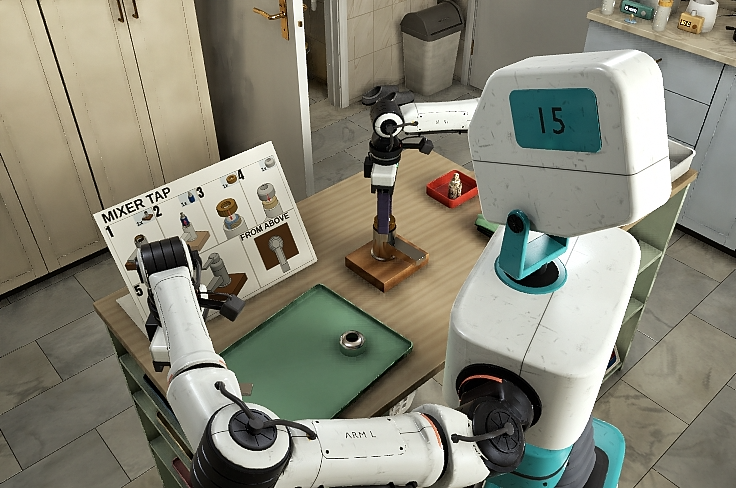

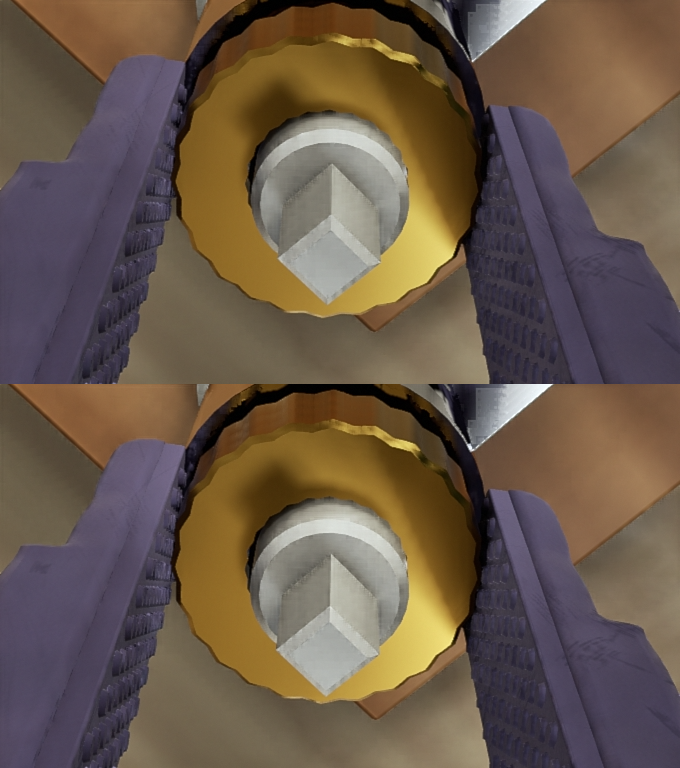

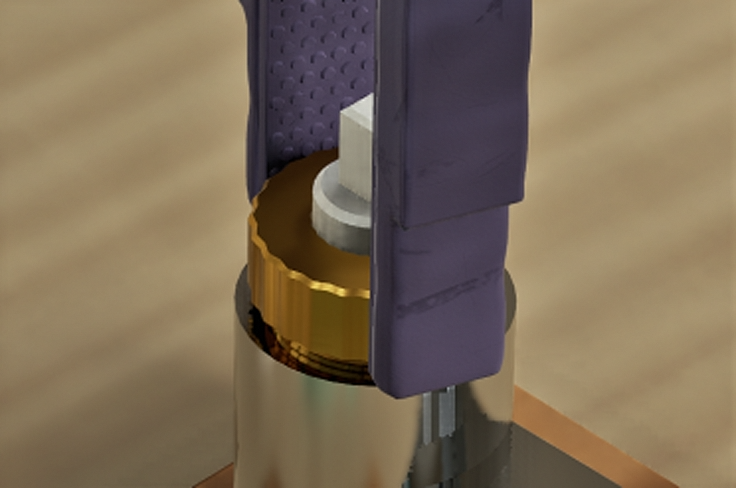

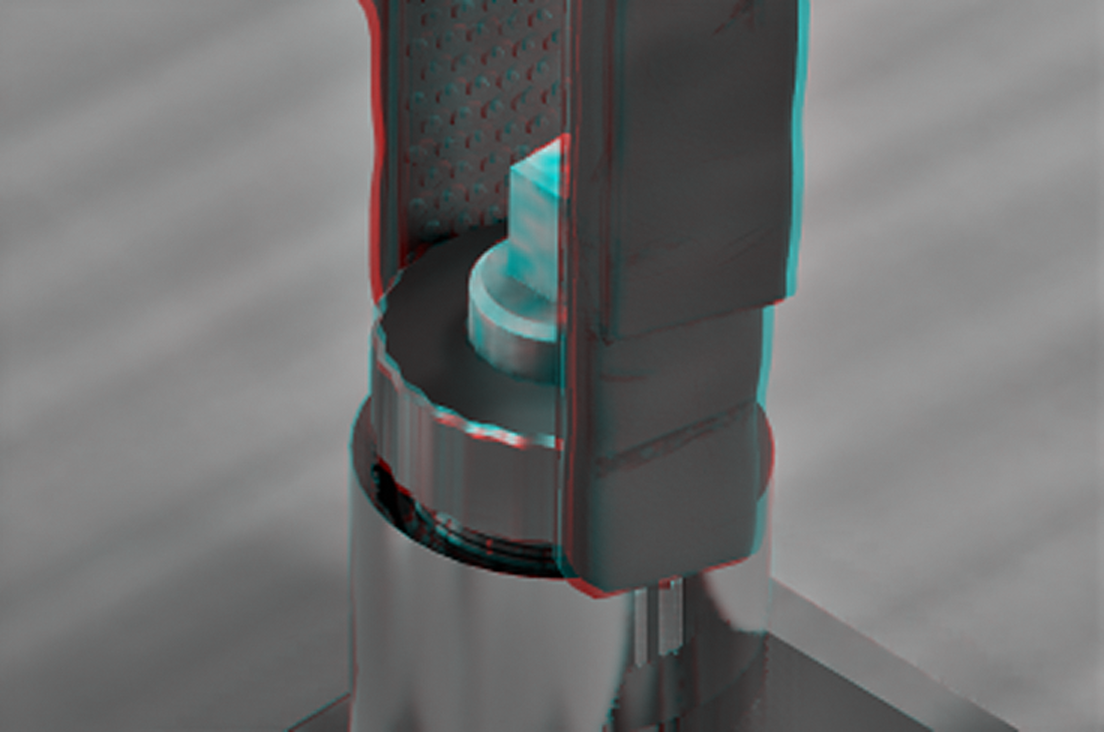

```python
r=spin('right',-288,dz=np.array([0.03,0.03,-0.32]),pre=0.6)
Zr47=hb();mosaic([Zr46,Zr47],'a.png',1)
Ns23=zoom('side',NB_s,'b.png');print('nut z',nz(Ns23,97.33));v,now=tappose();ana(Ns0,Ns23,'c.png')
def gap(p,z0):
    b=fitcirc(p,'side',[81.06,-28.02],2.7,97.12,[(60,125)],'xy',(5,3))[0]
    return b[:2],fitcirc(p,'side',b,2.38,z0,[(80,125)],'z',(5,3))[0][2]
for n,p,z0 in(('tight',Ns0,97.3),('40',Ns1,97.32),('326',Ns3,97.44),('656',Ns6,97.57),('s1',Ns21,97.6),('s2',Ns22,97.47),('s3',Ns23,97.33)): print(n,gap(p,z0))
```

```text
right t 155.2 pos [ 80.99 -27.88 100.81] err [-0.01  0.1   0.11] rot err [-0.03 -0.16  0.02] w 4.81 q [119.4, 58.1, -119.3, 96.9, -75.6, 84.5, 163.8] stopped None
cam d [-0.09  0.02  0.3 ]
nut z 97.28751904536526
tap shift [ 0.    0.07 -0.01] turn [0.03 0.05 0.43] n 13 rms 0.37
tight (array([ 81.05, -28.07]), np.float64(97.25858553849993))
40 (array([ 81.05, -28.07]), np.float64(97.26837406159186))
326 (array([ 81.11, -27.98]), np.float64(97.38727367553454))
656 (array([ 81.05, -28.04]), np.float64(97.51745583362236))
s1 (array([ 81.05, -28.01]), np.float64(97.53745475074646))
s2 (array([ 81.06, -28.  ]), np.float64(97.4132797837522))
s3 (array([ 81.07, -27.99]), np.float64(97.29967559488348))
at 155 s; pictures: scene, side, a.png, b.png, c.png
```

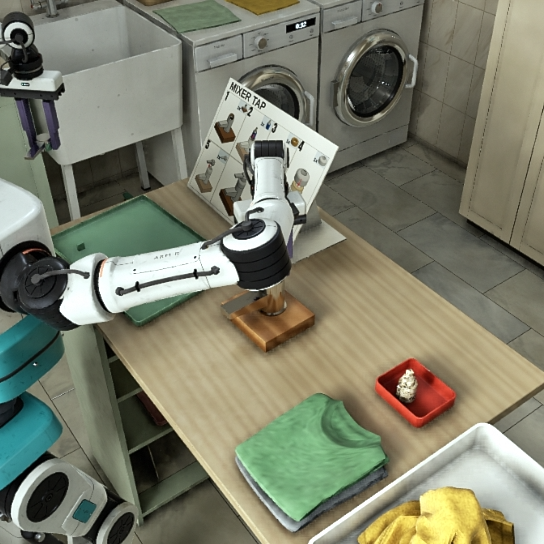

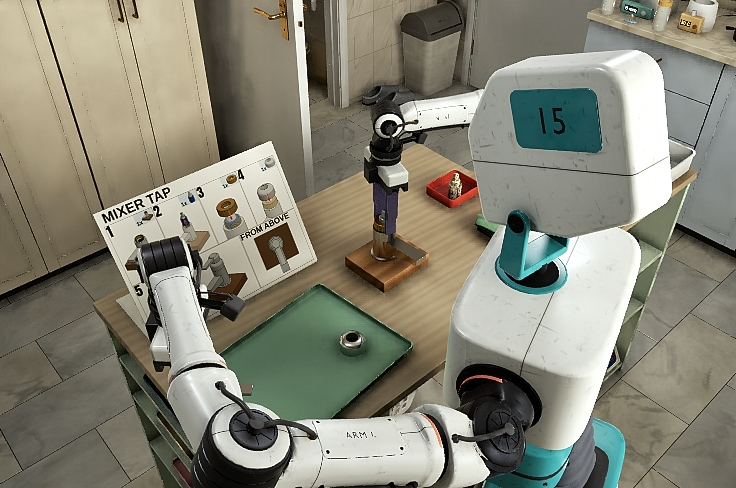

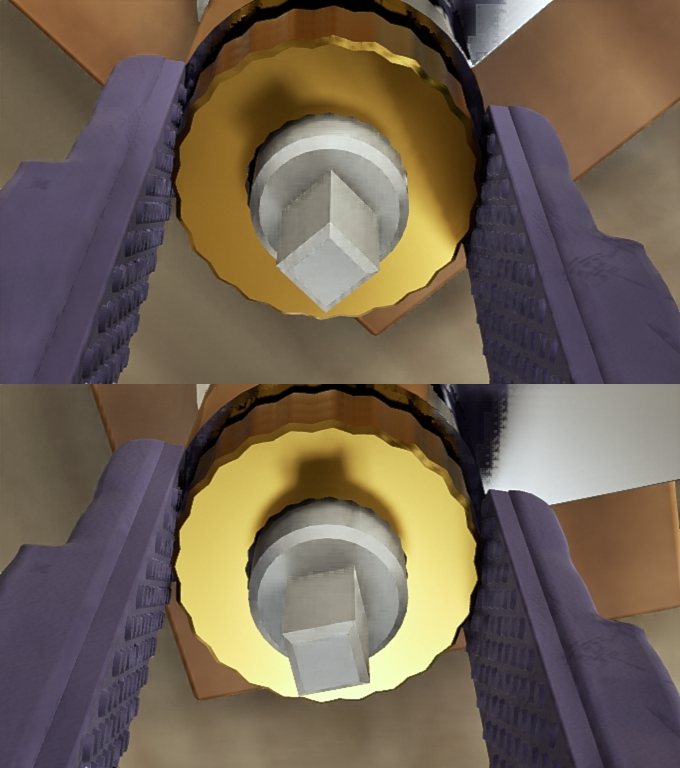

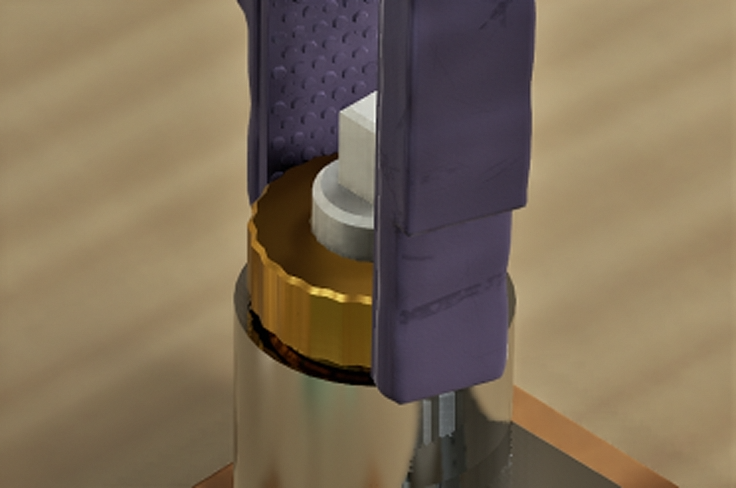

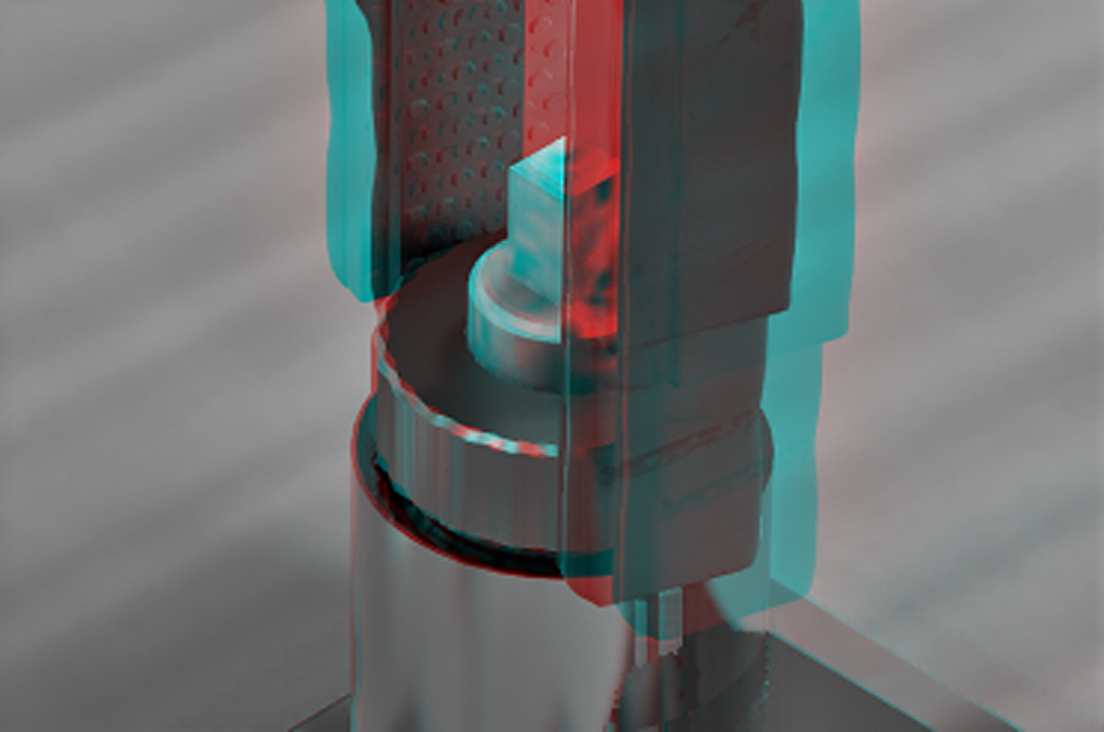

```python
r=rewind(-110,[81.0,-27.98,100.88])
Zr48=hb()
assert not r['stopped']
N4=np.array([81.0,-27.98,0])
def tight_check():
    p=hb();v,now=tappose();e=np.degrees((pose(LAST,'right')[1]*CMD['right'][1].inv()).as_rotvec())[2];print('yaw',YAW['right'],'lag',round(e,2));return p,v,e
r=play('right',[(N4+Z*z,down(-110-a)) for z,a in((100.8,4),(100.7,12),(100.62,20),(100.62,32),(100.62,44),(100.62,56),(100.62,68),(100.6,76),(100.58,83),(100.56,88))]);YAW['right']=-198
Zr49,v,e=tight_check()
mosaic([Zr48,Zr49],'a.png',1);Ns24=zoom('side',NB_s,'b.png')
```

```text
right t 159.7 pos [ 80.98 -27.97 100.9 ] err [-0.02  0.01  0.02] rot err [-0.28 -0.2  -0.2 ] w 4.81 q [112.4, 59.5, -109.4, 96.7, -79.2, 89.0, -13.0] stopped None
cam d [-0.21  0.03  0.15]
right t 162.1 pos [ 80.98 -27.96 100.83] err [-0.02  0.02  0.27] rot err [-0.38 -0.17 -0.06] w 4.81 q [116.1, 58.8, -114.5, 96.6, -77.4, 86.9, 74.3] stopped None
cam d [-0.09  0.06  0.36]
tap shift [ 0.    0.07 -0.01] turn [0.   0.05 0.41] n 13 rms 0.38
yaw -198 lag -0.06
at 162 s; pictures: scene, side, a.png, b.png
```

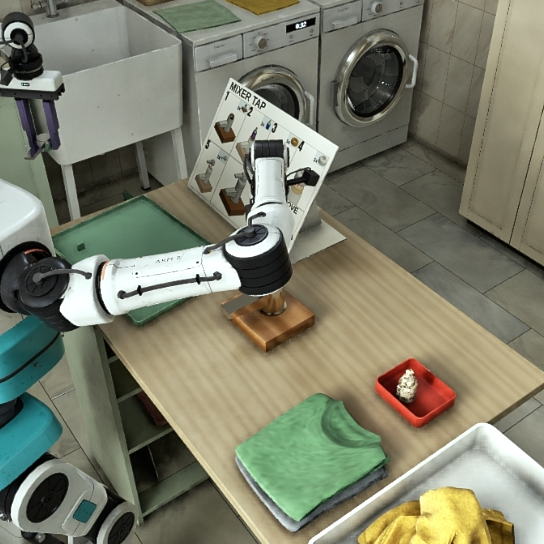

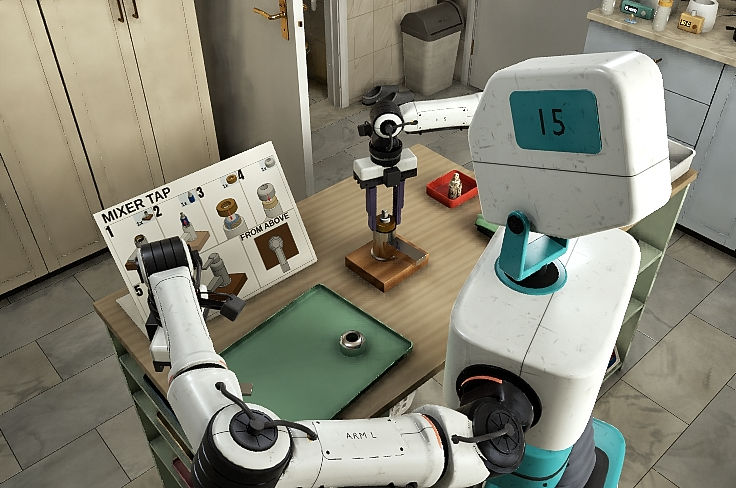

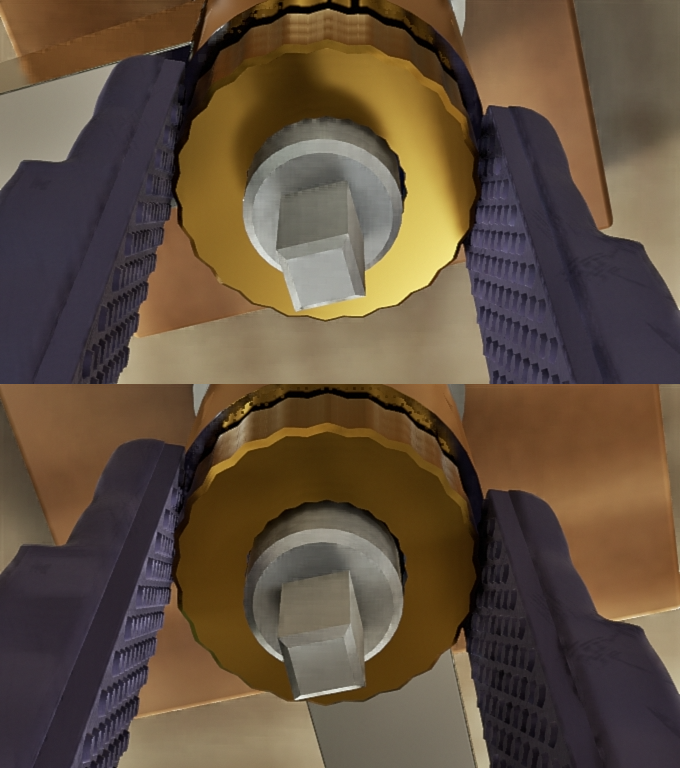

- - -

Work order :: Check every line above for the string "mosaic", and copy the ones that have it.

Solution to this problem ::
Zr47=hb();mosaic([Zr46,Zr47],'a.png',1)
mosaic([Zr48,Zr49],'a.png',1);Ns24=zoom('side',NB_s,'b.png')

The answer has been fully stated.